Deb Brandon: Living in Radiant Color

Procrastination?

It’s Wednesday. I’m administering a final exam on Friday, bright and early in the morning. And I have yet to write it. I’ve started it, but I keep postponing getting to the meat of it. I write a problem, then let it sit until the next day. It’s so uninteresting, a distasteful task. There’s so much else I’d rather do. I want to write, play with Gus, go out to lunch wit friends, and just hang out.
But it has to be done. I know that this afternoon, I’ll sit myself down and do it. I know that this evening, I’ll go through it carefully, solving each problem, making sure that the numbers come out nicely, that all the instructions make sense. I know that tomorrow, I’ll give it one last look through. And once satisfies with it, I’ll hand it in to Ferna to photocopy it for me.
When I procrastinate, I’m very much in control.
But when I’m having trouble with task initiation, I feel as if I am not the one at the helm. The difficulty is neurological, bloody brain-related. I may want to do something, like start knitting a new pair of socks. I may look forward to it, imagining hours of busy relaxation, my mind roaming freely as my hands move purposefully.

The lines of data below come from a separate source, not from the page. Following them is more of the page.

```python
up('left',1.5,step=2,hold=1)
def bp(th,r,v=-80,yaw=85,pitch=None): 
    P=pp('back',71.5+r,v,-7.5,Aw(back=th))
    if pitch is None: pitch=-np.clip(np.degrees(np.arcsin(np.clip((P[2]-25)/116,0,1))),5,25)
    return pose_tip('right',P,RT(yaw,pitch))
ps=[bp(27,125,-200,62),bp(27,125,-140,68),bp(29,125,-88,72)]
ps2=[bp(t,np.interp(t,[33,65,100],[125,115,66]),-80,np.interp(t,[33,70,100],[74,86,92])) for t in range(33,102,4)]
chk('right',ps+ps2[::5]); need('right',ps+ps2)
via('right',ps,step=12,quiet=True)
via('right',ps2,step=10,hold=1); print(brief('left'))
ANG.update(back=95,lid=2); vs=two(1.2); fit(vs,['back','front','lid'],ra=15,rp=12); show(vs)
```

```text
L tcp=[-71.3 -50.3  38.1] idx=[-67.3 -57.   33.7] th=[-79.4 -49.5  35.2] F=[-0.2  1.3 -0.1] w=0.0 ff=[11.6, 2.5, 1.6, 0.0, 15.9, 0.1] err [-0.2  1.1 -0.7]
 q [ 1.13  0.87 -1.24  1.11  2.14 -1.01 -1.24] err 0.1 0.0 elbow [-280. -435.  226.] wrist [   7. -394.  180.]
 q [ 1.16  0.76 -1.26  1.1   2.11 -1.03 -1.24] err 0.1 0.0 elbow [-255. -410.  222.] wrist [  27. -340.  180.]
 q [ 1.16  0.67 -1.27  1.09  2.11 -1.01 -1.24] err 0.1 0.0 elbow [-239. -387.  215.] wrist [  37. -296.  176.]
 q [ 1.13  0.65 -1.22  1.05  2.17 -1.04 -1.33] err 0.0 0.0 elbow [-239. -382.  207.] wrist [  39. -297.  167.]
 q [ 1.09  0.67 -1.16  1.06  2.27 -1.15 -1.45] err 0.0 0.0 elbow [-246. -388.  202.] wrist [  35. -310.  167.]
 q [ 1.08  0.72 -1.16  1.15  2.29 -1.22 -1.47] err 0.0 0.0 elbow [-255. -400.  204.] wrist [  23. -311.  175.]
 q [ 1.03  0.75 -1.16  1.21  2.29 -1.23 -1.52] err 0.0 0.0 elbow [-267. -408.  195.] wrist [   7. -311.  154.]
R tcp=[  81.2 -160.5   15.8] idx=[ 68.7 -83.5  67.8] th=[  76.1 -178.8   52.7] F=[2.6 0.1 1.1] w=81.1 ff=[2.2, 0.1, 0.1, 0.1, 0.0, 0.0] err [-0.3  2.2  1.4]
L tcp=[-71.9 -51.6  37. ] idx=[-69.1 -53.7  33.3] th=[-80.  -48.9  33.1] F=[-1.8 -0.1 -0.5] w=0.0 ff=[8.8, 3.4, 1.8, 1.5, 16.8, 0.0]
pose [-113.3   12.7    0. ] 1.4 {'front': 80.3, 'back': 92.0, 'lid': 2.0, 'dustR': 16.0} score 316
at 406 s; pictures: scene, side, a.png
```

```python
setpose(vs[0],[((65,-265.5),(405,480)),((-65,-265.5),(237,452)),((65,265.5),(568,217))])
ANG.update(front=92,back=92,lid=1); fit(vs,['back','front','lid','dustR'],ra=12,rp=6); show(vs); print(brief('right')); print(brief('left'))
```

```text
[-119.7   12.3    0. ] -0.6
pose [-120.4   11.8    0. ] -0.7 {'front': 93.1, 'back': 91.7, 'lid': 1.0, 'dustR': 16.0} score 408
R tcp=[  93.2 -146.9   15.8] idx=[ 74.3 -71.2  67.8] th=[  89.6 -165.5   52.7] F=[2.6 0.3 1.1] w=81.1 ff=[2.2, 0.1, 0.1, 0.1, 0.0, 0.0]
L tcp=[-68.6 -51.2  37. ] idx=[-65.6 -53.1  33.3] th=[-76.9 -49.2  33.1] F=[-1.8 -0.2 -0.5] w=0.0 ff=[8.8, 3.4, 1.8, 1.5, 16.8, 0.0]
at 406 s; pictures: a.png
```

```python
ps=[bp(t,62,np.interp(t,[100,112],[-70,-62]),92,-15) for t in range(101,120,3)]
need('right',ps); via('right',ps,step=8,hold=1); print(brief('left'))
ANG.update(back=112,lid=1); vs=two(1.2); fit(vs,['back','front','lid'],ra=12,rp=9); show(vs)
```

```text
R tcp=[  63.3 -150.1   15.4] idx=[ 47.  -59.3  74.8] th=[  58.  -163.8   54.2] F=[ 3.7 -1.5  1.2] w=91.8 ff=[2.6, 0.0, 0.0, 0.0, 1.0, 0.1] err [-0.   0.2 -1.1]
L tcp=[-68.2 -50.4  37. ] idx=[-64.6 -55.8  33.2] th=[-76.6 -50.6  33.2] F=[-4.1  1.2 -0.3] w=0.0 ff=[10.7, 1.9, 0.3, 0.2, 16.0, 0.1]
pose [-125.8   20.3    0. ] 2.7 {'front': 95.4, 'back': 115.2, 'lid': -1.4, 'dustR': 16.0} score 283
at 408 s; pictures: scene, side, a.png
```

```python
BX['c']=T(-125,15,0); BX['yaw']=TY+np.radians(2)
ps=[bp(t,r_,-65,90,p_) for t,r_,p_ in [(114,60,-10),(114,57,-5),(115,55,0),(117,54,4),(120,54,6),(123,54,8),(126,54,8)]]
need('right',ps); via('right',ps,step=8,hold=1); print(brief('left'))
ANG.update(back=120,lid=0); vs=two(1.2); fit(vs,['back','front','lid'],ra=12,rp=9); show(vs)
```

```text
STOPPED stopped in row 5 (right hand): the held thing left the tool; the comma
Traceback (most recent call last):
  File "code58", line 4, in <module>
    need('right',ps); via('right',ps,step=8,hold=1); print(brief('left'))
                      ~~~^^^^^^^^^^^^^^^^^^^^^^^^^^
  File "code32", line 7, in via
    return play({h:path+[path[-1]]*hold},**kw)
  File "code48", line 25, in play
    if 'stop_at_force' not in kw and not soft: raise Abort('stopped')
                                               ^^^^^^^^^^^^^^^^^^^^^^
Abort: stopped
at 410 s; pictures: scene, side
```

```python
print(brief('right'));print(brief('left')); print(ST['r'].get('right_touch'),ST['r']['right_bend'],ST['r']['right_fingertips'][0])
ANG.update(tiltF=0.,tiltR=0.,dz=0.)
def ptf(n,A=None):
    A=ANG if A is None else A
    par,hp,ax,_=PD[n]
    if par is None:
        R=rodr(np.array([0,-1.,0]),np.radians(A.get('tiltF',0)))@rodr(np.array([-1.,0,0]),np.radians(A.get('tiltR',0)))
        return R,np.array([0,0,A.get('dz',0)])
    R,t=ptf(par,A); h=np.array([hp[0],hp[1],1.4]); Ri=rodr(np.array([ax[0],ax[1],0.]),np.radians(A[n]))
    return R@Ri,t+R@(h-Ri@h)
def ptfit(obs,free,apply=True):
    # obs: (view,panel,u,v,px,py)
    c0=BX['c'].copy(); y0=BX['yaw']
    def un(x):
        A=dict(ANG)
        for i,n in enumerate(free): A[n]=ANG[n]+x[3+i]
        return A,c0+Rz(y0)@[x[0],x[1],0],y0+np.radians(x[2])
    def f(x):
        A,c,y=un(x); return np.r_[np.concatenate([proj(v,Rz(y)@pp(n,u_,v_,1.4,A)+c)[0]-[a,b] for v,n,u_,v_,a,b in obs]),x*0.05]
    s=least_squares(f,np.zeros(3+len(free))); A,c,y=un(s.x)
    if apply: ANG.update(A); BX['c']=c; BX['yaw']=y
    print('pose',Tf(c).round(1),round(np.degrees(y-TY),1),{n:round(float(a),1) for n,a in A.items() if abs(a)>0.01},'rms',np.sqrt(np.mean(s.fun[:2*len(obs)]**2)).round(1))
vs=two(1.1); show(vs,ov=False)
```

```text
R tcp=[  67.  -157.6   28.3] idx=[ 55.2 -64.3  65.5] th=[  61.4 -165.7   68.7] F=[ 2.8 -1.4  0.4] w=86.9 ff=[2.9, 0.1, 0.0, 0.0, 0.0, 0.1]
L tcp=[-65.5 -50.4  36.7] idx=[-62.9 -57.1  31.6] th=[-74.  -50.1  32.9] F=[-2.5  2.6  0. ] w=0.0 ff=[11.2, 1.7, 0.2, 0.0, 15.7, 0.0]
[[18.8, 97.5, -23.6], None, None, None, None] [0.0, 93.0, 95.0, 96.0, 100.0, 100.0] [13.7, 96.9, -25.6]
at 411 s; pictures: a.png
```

But for some reason, I just can’t seem to get started. The yarn is right there, I know exactly what pattern I wan to follow. The right size knitting needles await with the rest of my needles. Everything is ready. But I’m not. I can’t get up, collect everything and get started, even though this is a task I don’t consider to be a task—I would really like to get to—I know I’ll get started on it. I will start casting on stitches for the first sock, but not right now.
Trouble with task initiation and procrastination, though they lead to similar results, feel so very different. In both cases, the knowledge that I’ll get to the task, is absolute. Though with procrastination that absolute is more relaxed, amusing. Whereas there’s nothing relaxing about the absolute with task initiation. The knowledge just is, a fact, not to be questioned, not to be discussed or joked about.
When the bloody brain prevents me from picking up those knitting needles, it feels like there is a disconnect, something blocking me from the task, something other than myself. It feels like a hex has been laid on me. Trouble initiating tasks is akin to how I felt prior to the brain bleeds when I’d just completed a big project, and had to begin a new task. But those pre-bloody brain experiences pale compared to this bloody brain related trouble I’m having.
Sometimes, out of the blue, with no urging from me, the bloody brain will remove the block completely, leaving no evidence of it having been there. And I set to knitting as if I’d meant to get going on it at that point all along. And once I get started, nothing can stop me. Once again, I am in control.
I got the final exam done, as planned. But I have yet to cast on the stitches for that first sock—it’s been three or four years now. I know I’ll get to it, just not now.